Так начался 1877 год.
Ему был передан краткий заказ на несколько фортепианных переложений. За этот заказ была прислана щедрая плата. Котек, скрипач, был посредником в этом деле. Таинственное имя было Надежда Филаретовна фон Мекк. Вдова богача, железнодорожного строителя, миллионерша, владелица домов в Москве, поместий в западном крае, приморских вилл за границей; мать одиннадцати детей и уже бабушка. Рубинштейн между прочим сказал Чайковскому, что она некрасива, стара, оригиналка ужасная… В доме у нее много музыки… Первое ее письмо было кратко и смело:
"Милостивый Государь Петр Ильич!
Позвольте принести Вам мою искреннейшую благодарность за такое скорое исполнение моей просьбы. Говорить Вам, в какой восторг меня приводят Ваши сочинения, я считаю неуместным, потому что Вы привыкли и не к таким похвалам, и поклонение такого ничтожного существа в музыке, как я, может показаться Вам только смешным, а мне так дорого мое наслаждение, что я не хочу, чтобы над ним смеялись, поэтому скажу только, и прошу верить этому буквально, что с Вашею музыкою живется легче и приятнее".
Он ответил тоже кратко и вежливо. Спустя два месяца она написала опять:
"Хотелось бы мне много, много сказать Вам о моем фантастичном отношении к Вам, да боюсь отнимать у Вас время, которого Вы имеете так мало свободного.
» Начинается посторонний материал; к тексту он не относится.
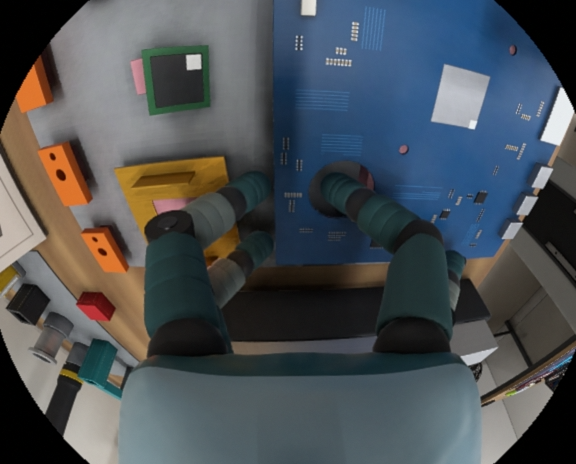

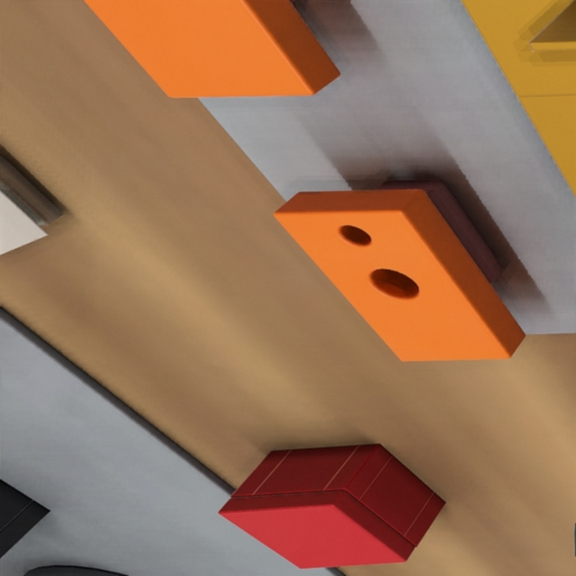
Скажу только, что это отношение, как оно ни отвлеченно, дорого мне, как самое лучшее, самое высокое из всех чувств, возможных в человеческой натуре. Поэтому, если хотите, Петр Ильич, назовите меня фантазеркою, пожалуй, даже сумасбродкою, но не смейтесь, потому что все это было бы смешно, когда бы не было так искренне, да и так основательно".
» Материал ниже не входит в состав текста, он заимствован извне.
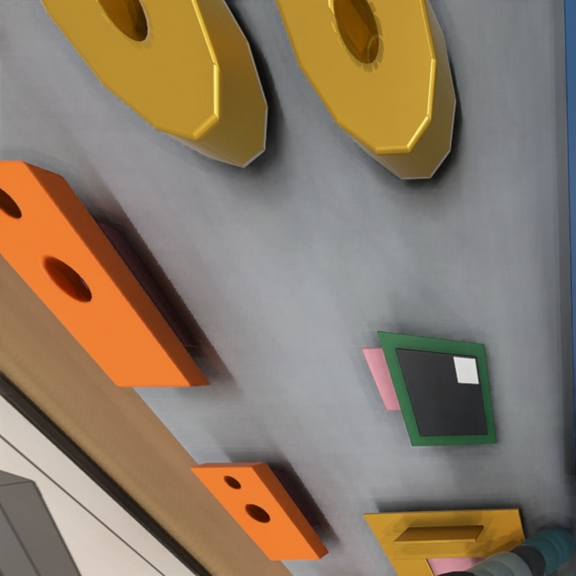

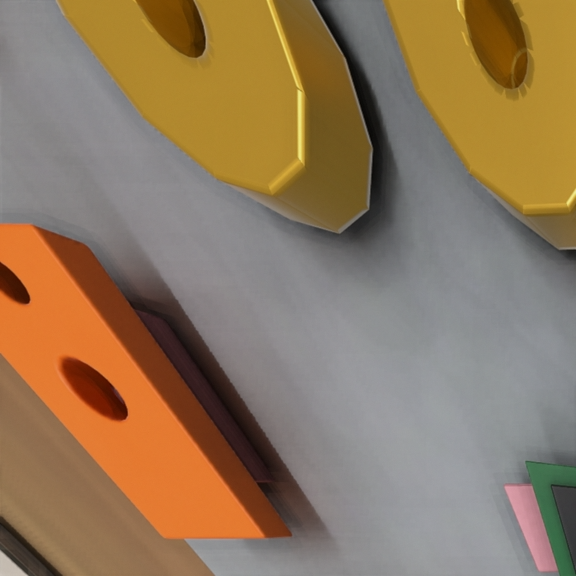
Эти строчки ему чудовищно польстили. А еще через месяц она попросила позволения издать за свой счет его переложения у Юргенсона, писала, что Вагнер перед ним "профанатор искусства", что его "Марш" приводит ее в "сумасшедшее состояние", что он - ее идеал и что если бы у нее в руках было счастье, она отдала бы его ему.
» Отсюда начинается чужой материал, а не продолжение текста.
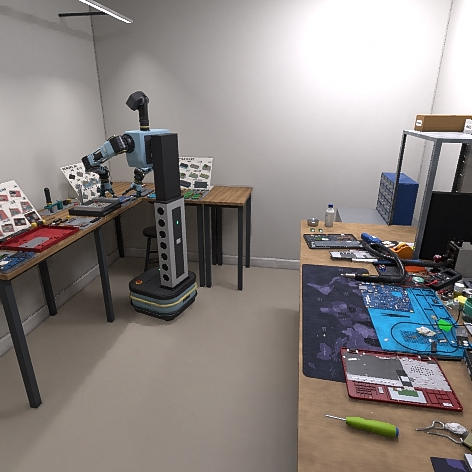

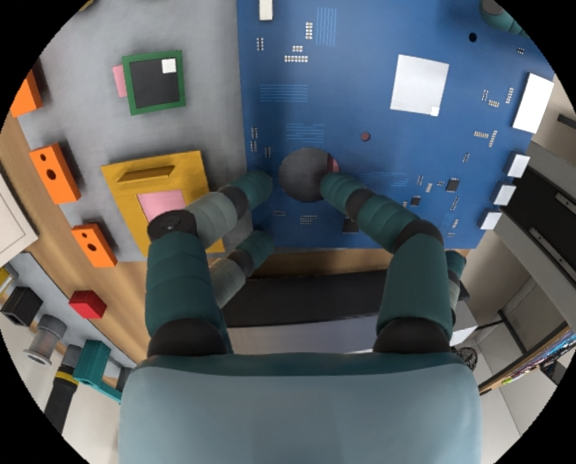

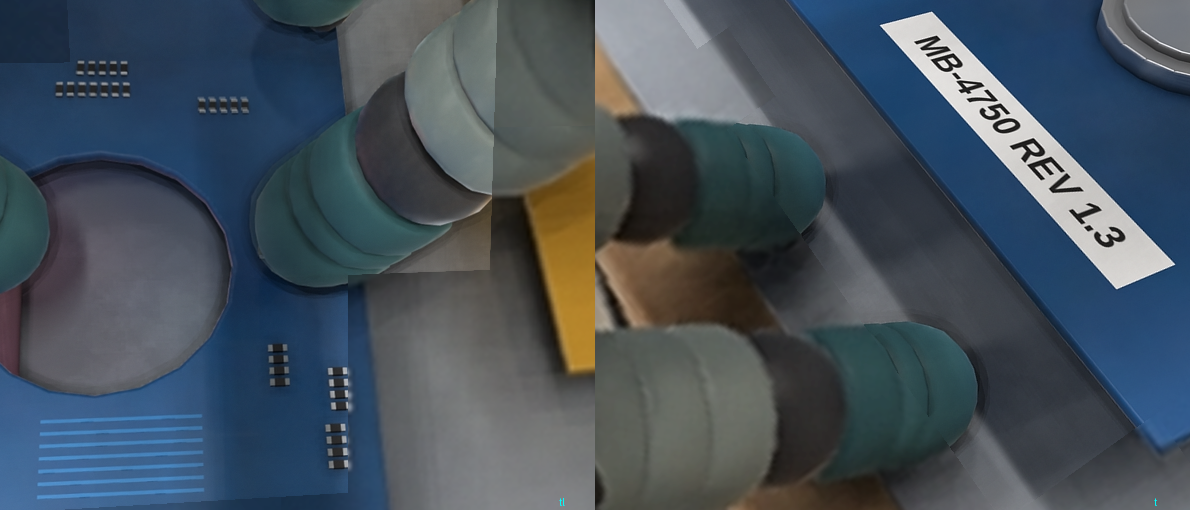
Сквозь него, которого она не знала и знать, казалось, не стремилась, она обращалась к его музыке. Теперь был на свете человек, которого все, что Чайковский до сих пор написал, приводило в трепет восхищения, человек, который с неизъяснимым волнением ждал от него новых шедевров и, что бы он ни написал, знал, что не будет обманут. В первых же письмах она дала ему понять, что он ей не нужен - что она не требует его прихода и даже не ждет встреч с ним. Им незачем быть знакомыми. Это может повести к пересудам.
Ей нужно немногое: утром, когда она просыпается, первая мысль и забота ее - о нем. Пусть на подносе, среди писем, которые приносит ей дворецкий, будет иногда письмо и от него, чтобы прежде, чем пускаться в управление своим государством, она бы знала, что тот, кто дает ей такую радость, такое неизъяснимое блаженство (от которого она иногда чувствует, что сходит с ума), - жив, здоров, где-то дышит, - далеко ли, близко ли, но в одном с ней мире, и что душа его покойна.